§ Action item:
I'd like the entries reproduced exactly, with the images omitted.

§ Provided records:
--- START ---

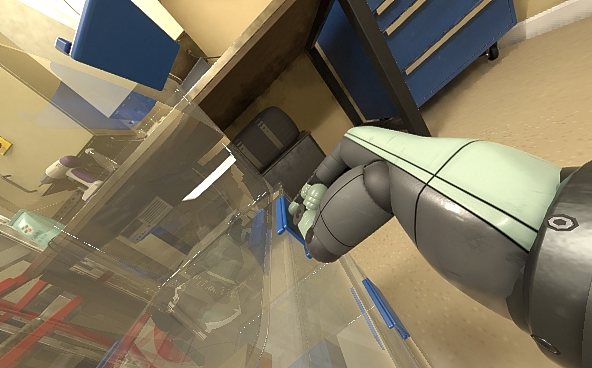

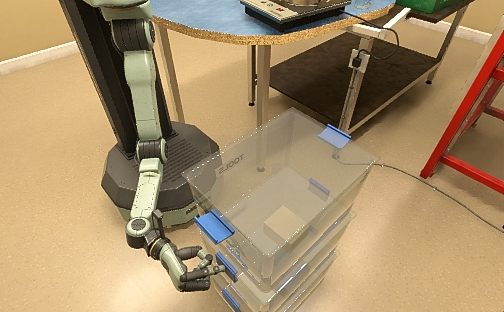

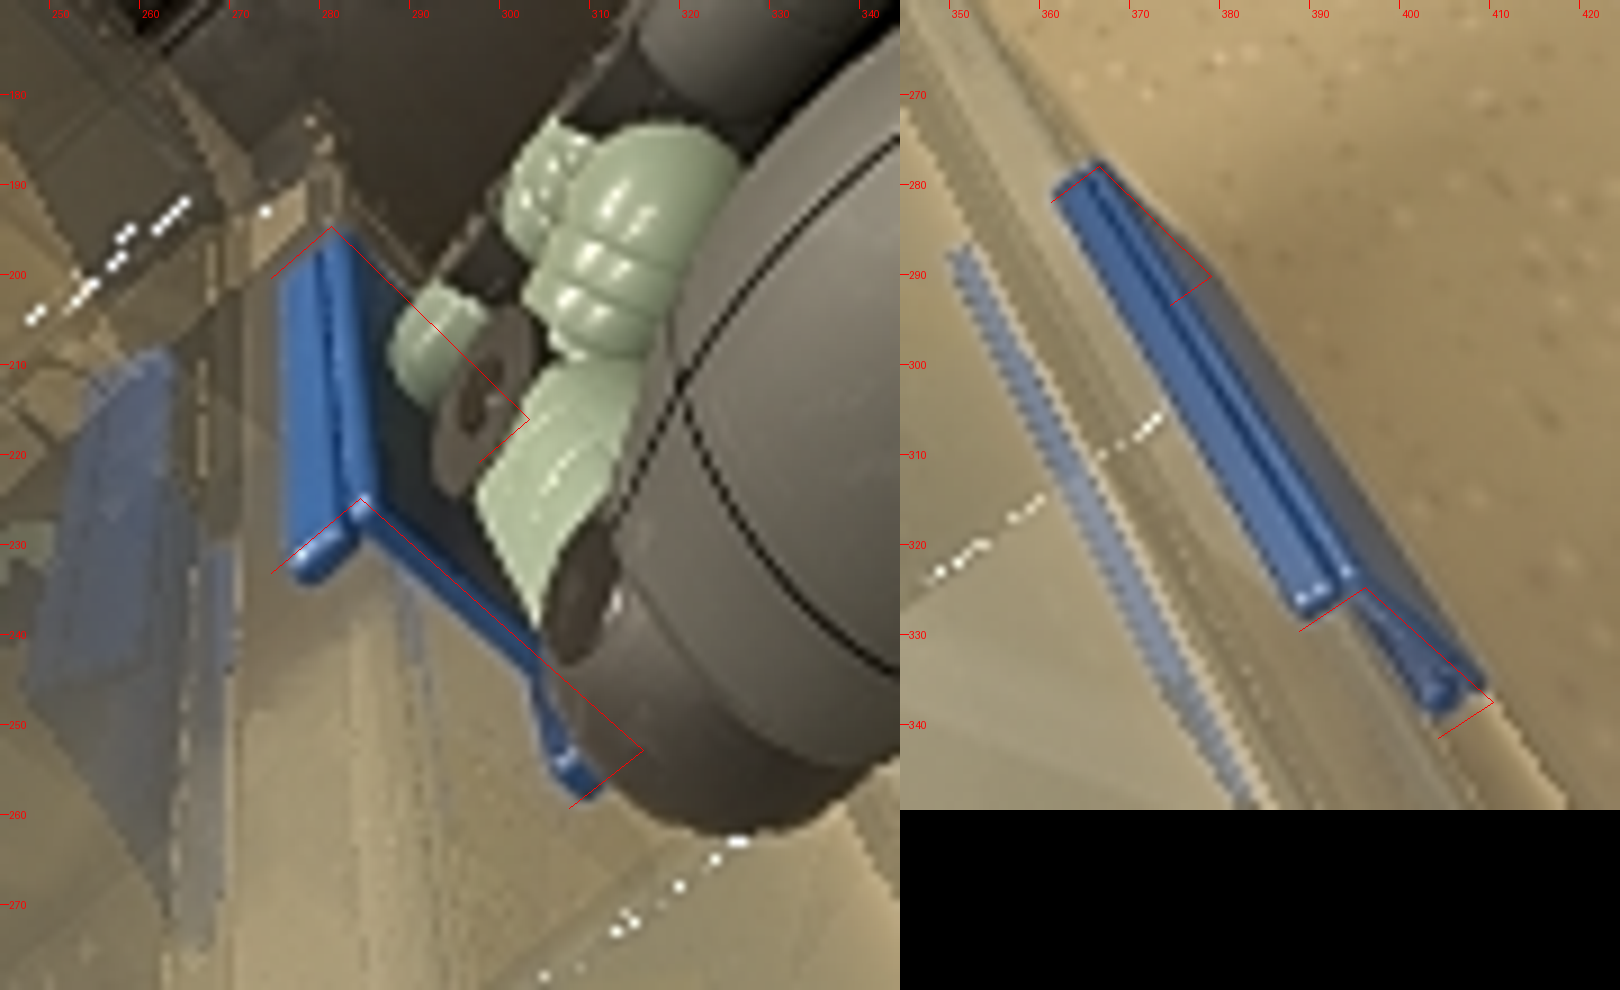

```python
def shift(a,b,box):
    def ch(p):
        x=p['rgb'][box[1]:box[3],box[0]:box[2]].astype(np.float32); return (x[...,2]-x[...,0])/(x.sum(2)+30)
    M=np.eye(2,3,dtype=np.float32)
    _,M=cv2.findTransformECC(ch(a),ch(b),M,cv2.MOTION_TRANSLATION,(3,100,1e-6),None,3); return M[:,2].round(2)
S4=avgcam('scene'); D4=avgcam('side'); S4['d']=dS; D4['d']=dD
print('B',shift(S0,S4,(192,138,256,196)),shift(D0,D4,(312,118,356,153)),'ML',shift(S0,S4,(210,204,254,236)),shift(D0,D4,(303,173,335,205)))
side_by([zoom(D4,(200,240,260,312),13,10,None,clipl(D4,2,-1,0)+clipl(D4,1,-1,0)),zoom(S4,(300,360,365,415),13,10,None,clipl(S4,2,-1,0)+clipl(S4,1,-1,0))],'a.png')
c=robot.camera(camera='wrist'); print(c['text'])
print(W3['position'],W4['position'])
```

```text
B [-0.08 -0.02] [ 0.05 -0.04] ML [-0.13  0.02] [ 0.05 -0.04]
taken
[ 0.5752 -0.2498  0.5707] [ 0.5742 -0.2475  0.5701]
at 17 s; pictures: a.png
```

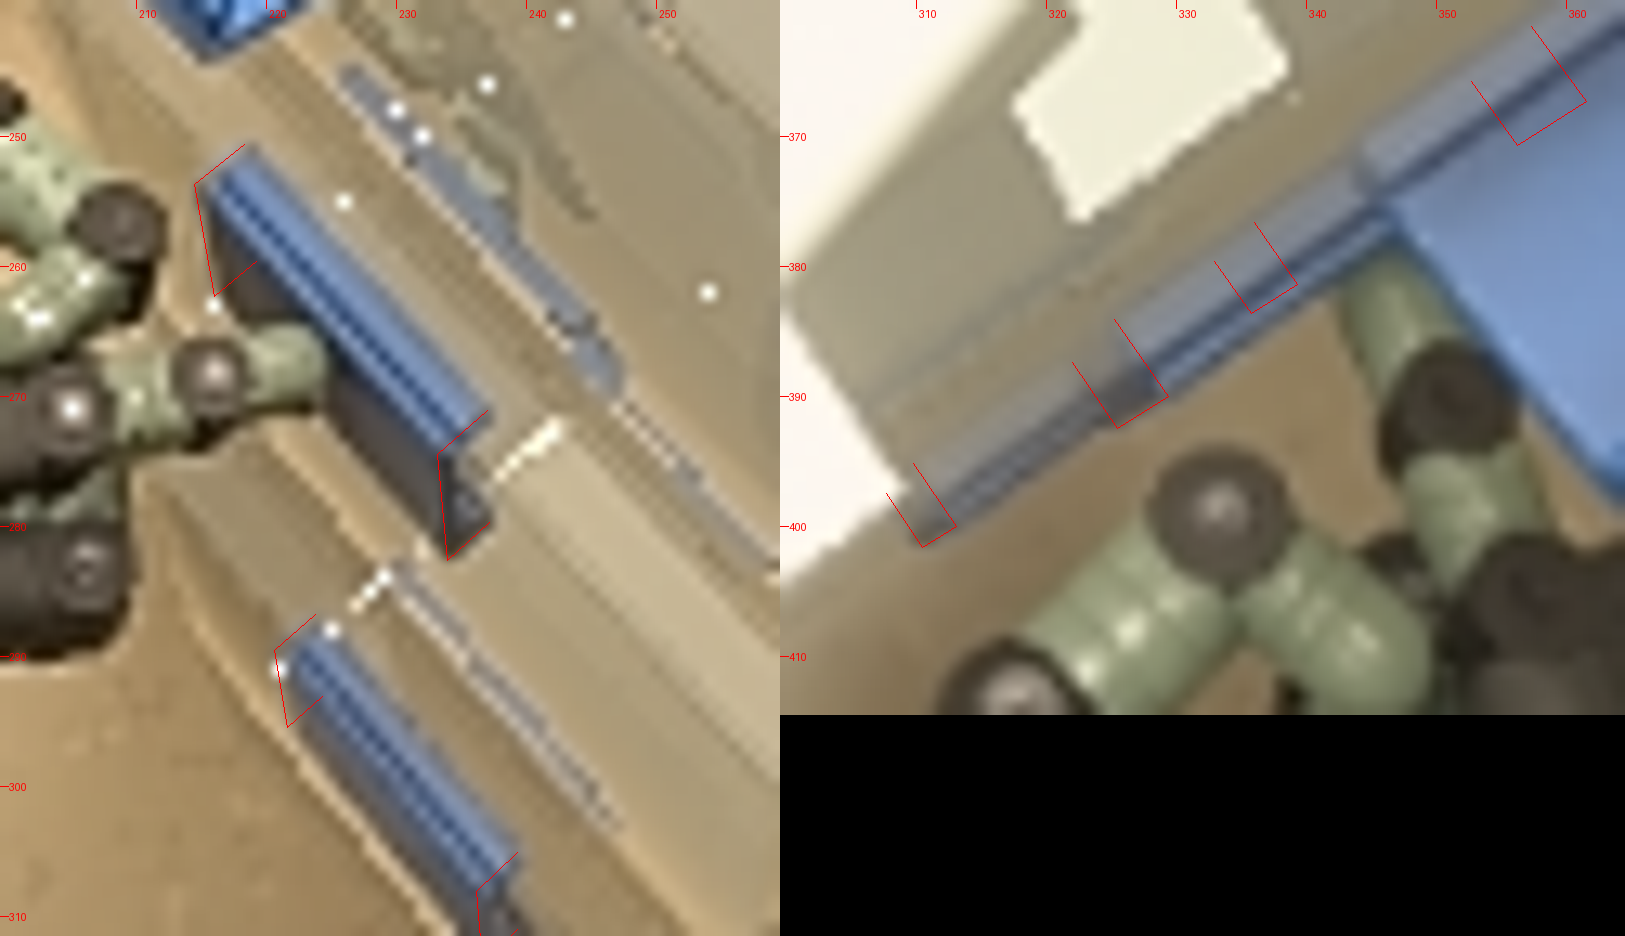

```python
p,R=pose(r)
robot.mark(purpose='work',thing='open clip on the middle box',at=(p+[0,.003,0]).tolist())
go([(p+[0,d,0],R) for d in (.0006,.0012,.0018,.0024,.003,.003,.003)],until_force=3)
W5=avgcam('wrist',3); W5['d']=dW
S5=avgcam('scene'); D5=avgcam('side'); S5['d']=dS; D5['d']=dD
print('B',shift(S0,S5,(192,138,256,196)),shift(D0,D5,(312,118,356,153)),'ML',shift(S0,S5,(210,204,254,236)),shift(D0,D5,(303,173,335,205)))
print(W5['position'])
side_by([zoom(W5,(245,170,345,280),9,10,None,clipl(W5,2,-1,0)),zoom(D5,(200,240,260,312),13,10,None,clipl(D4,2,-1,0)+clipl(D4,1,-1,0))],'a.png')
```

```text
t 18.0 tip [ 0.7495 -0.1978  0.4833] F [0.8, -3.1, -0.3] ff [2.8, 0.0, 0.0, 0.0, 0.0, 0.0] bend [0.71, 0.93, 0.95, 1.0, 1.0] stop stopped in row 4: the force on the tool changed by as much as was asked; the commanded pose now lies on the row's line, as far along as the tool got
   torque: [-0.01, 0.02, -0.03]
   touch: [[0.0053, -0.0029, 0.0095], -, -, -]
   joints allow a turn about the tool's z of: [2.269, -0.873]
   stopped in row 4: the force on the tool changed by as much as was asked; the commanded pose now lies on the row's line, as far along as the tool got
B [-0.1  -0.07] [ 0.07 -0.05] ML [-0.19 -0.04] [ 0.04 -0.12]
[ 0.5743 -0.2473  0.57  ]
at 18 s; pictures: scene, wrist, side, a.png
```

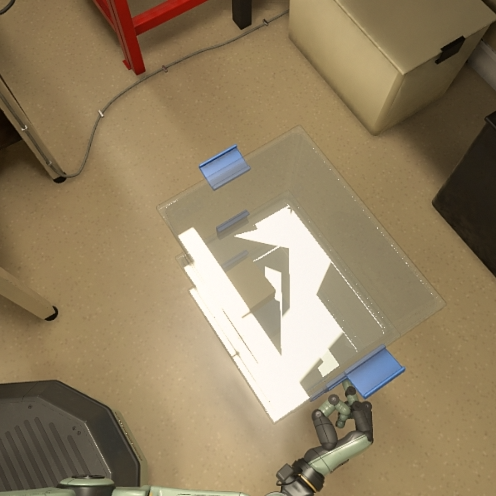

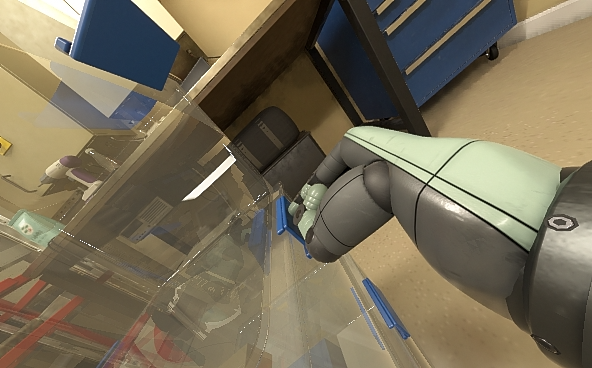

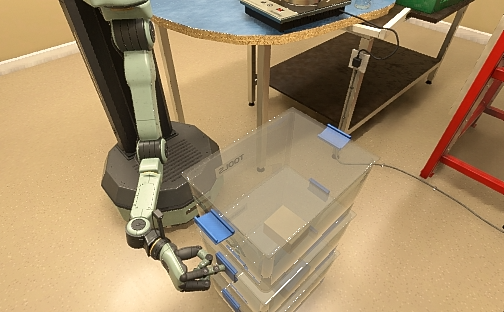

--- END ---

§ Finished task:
```python
def shift(a,b,box):
    def ch(p):
        x=p['rgb'][box[1]:box[3],box[0]:box[2]].astype(np.float32); return (x[...,2]-x[...,0])/(x.sum(2)+30)
    M=np.eye(2,3,dtype=np.float32)
    _,M=cv2.findTransformECC(ch(a),ch(b),M,cv2.MOTION_TRANSLATION,(3,100,1e-6),None,3); return M[:,2].round(2)
S4=avgcam('scene'); D4=avgcam('side'); S4['d']=dS; D4['d']=dD
print('B',shift(S0,S4,(192,138,256,196)),shift(D0,D4,(312,118,356,153)),'ML',shift(S0,S4,(210,204,254,236)),shift(D0,D4,(303,173,335,205)))
side_by([zoom(D4,(200,240,260,312),13,10,None,clipl(D4,2,-1,0)+clipl(D4,1,-1,0)),zoom(S4,(300,360,365,415),13,10,None,clipl(S4,2,-1,0)+clipl(S4,1,-1,0))],'a.png')
c=robot.camera(camera='wrist'); print(c['text'])
print(W3['position'],W4['position'])
```

```text
B [-0.08 -0.02] [ 0.05 -0.04] ML [-0.13  0.02] [ 0.05 -0.04]
taken
[ 0.5752 -0.2498  0.5707] [ 0.5742 -0.2475  0.5701]
at 17 s; pictures: a.png
```


```python
p,R=pose(r)
robot.mark(purpose='work',thing='open clip on the middle box',at=(p+[0,.003,0]).tolist())
go([(p+[0,d,0],R) for d in (.0006,.0012,.0018,.0024,.003,.003,.003)],until_force=3)
W5=avgcam('wrist',3); W5['d']=dW
S5=avgcam('scene'); D5=avgcam('side'); S5['d']=dS; D5['d']=dD
print('B',shift(S0,S5,(192,138,256,196)),shift(D0,D5,(312,118,356,153)),'ML',shift(S0,S5,(210,204,254,236)),shift(D0,D5,(303,173,335,205)))
print(W5['position'])
side_by([zoom(W5,(245,170,345,280),9,10,None,clipl(W5,2,-1,0)),zoom(D5,(200,240,260,312),13,10,None,clipl(D4,2,-1,0)+clipl(D4,1,-1,0))],'a.png')
```

```text
t 18.0 tip [ 0.7495 -0.1978  0.4833] F [0.8, -3.1, -0.3] ff [2.8, 0.0, 0.0, 0.0, 0.0, 0.0] bend [0.71, 0.93, 0.95, 1.0, 1.0] stop stopped in row 4: the force on the tool changed by as much as was asked; the commanded pose now lies on the row's line, as far along as the tool got
   torque: [-0.01, 0.02, -0.03]
   touch: [[0.0053, -0.0029, 0.0095], -, -, -]
   joints allow a turn about the tool's z of: [2.269, -0.873]
   stopped in row 4: the force on the tool changed by as much as was asked; the commanded pose now lies on the row's line, as far along as the tool got
B [-0.1  -0.07] [ 0.07 -0.05] ML [-0.19 -0.04] [ 0.04 -0.12]
[ 0.5743 -0.2473  0.57  ]
at 18 s; pictures: scene, wrist, side, a.png
```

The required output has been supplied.